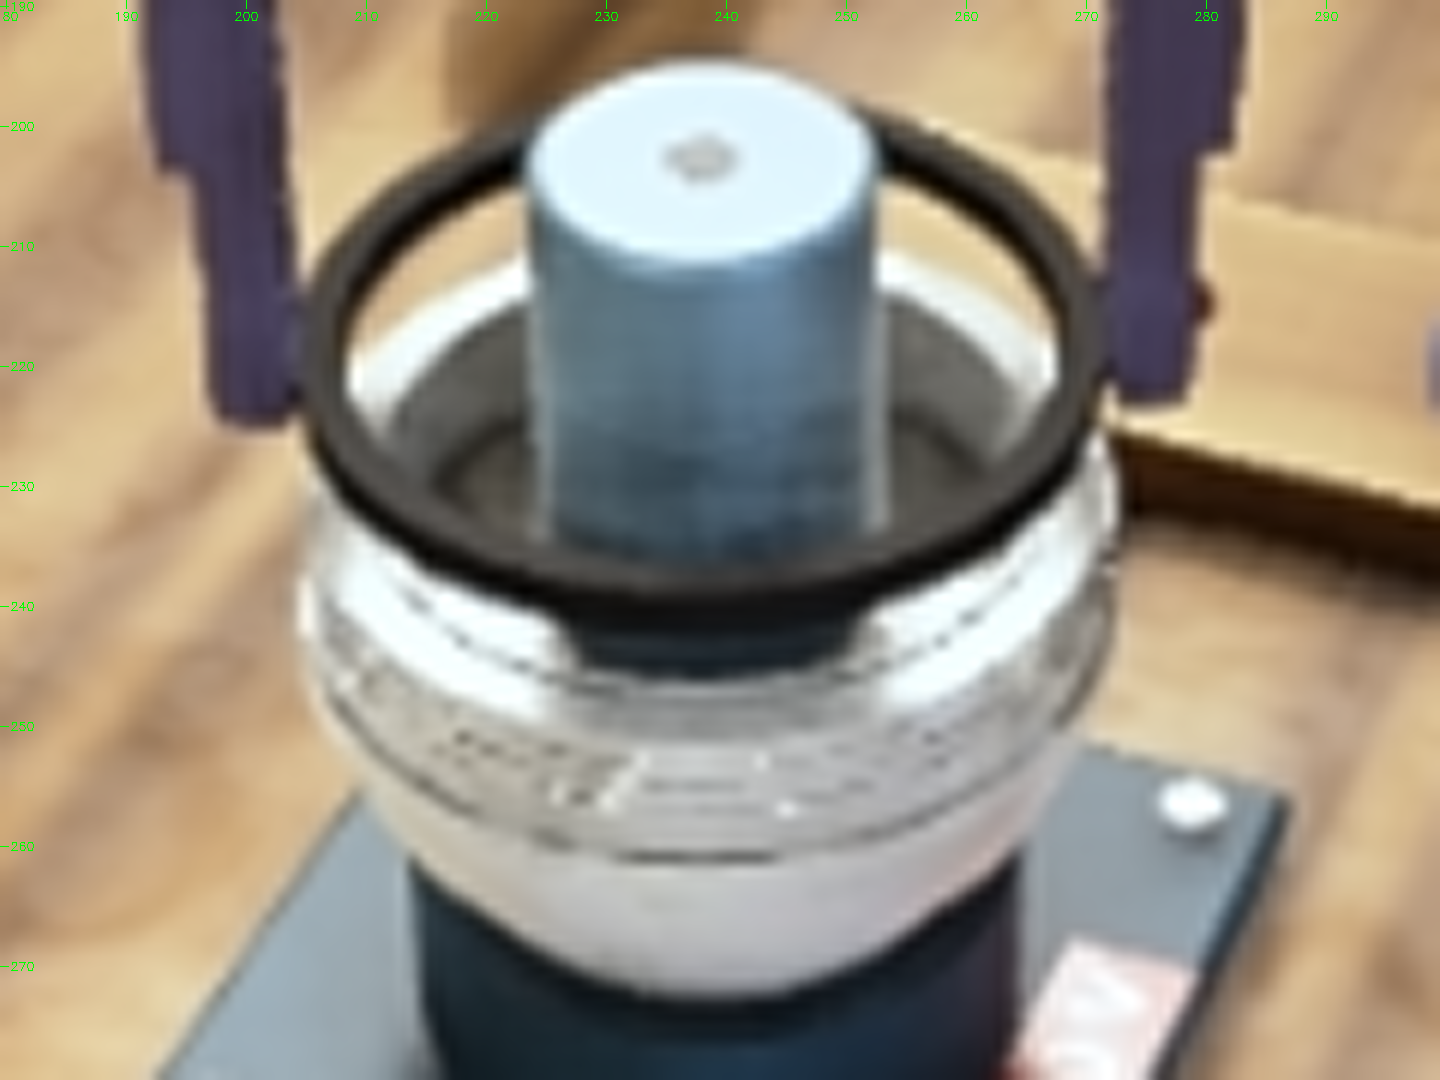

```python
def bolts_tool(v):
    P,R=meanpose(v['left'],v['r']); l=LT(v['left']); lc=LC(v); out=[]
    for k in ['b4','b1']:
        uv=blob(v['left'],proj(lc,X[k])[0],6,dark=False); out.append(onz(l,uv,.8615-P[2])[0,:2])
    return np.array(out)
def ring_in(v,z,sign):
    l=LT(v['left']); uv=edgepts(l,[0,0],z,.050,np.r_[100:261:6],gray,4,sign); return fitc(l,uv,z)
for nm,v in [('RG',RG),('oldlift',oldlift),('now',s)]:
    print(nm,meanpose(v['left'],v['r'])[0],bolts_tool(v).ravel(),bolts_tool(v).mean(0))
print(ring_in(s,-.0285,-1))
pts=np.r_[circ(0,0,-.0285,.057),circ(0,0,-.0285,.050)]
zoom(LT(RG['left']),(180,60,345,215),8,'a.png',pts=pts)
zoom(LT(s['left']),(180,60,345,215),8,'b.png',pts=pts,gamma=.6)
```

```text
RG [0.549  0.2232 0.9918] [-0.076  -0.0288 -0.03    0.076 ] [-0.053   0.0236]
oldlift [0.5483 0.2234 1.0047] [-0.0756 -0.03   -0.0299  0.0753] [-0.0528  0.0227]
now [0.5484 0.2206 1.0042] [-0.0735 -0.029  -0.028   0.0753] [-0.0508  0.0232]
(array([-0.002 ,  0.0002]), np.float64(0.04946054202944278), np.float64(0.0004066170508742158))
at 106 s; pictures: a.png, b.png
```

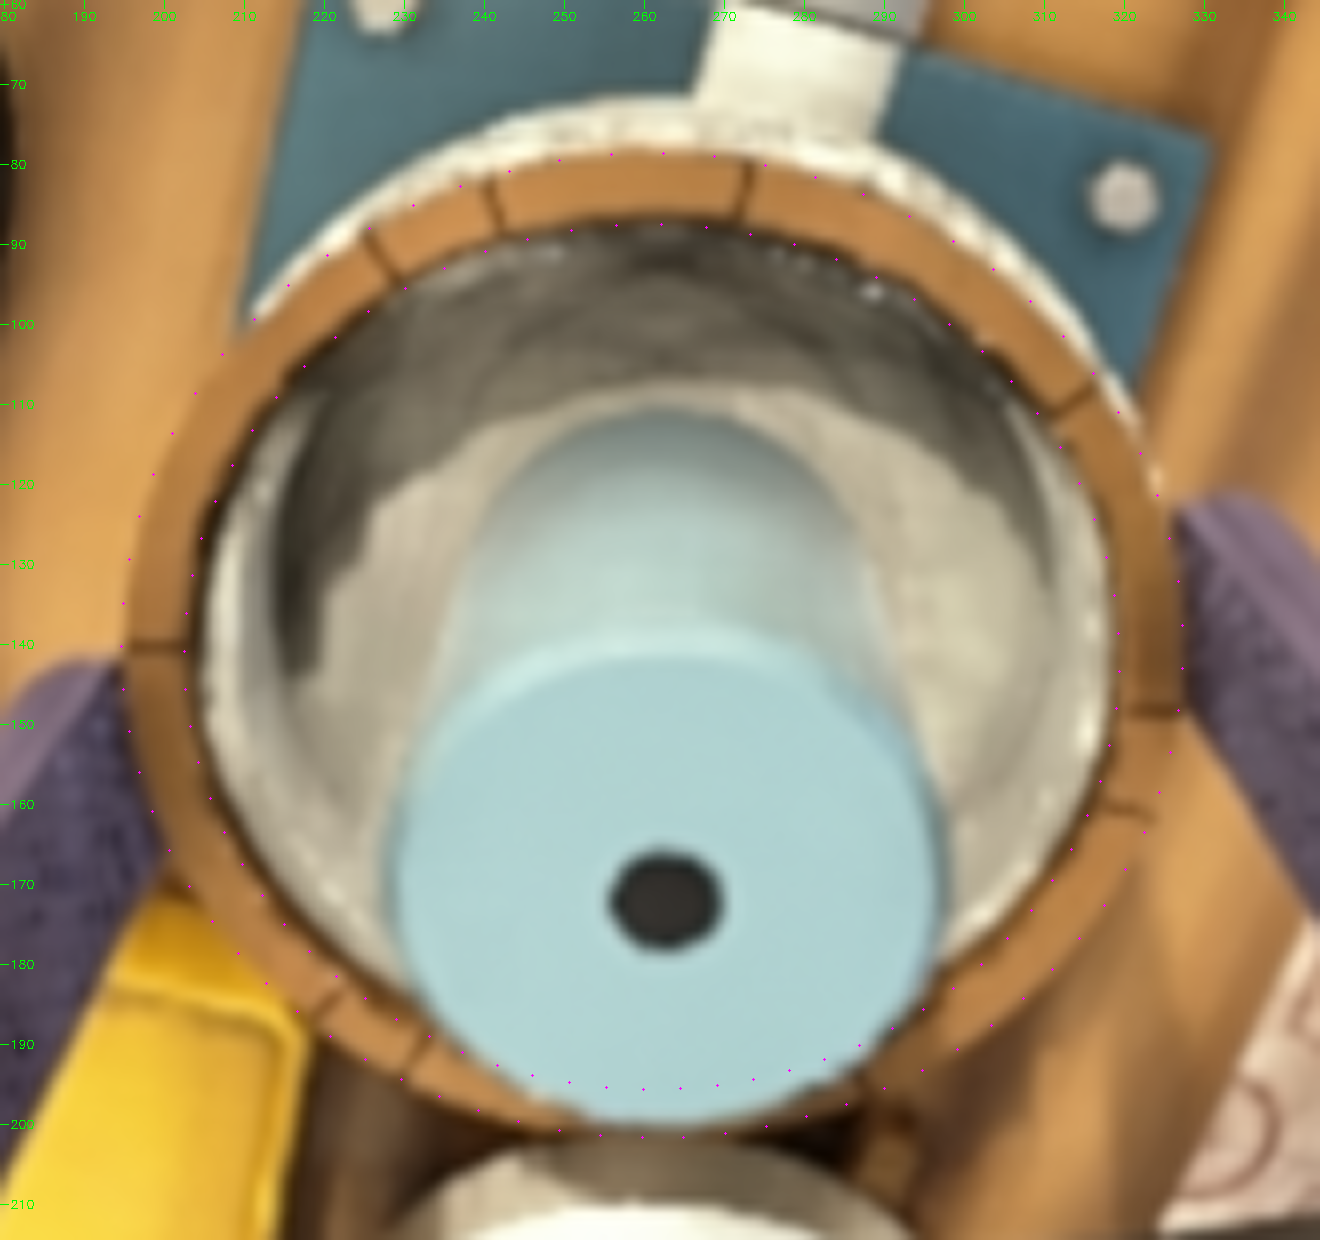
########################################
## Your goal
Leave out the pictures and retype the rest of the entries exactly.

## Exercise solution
```python
def bolts_tool(v):
    P,R=meanpose(v['left'],v['r']); l=LT(v['left']); lc=LC(v); out=[]
    for k in ['b4','b1']:
        uv=blob(v['left'],proj(lc,X[k])[0],6,dark=False); out.append(onz(l,uv,.8615-P[2])[0,:2])
    return np.array(out)
def ring_in(v,z,sign):
    l=LT(v['left']); uv=edgepts(l,[0,0],z,.050,np.r_[100:261:6],gray,4,sign); return fitc(l,uv,z)
for nm,v in [('RG',RG),('oldlift',oldlift),('now',s)]:
    print(nm,meanpose(v['left'],v['r'])[0],bolts_tool(v).ravel(),bolts_tool(v).mean(0))
print(ring_in(s,-.0285,-1))
pts=np.r_[circ(0,0,-.0285,.057),circ(0,0,-.0285,.050)]
zoom(LT(RG['left']),(180,60,345,215),8,'a.png',pts=pts)
zoom(LT(s['left']),(180,60,345,215),8,'b.png',pts=pts,gamma=.6)
```

```text
RG [0.549  0.2232 0.9918] [-0.076  -0.0288 -0.03    0.076 ] [-0.053   0.0236]
oldlift [0.5483 0.2234 1.0047] [-0.0756 -0.03   -0.0299  0.0753] [-0.0528  0.0227]
now [0.5484 0.2206 1.0042] [-0.0735 -0.029  -0.028   0.0753] [-0.0508  0.0232]
(array([-0.002 ,  0.0002]), np.float64(0.04946054202944278), np.float64(0.0004066170508742158))
at 106 s; pictures: a.png, b.png
```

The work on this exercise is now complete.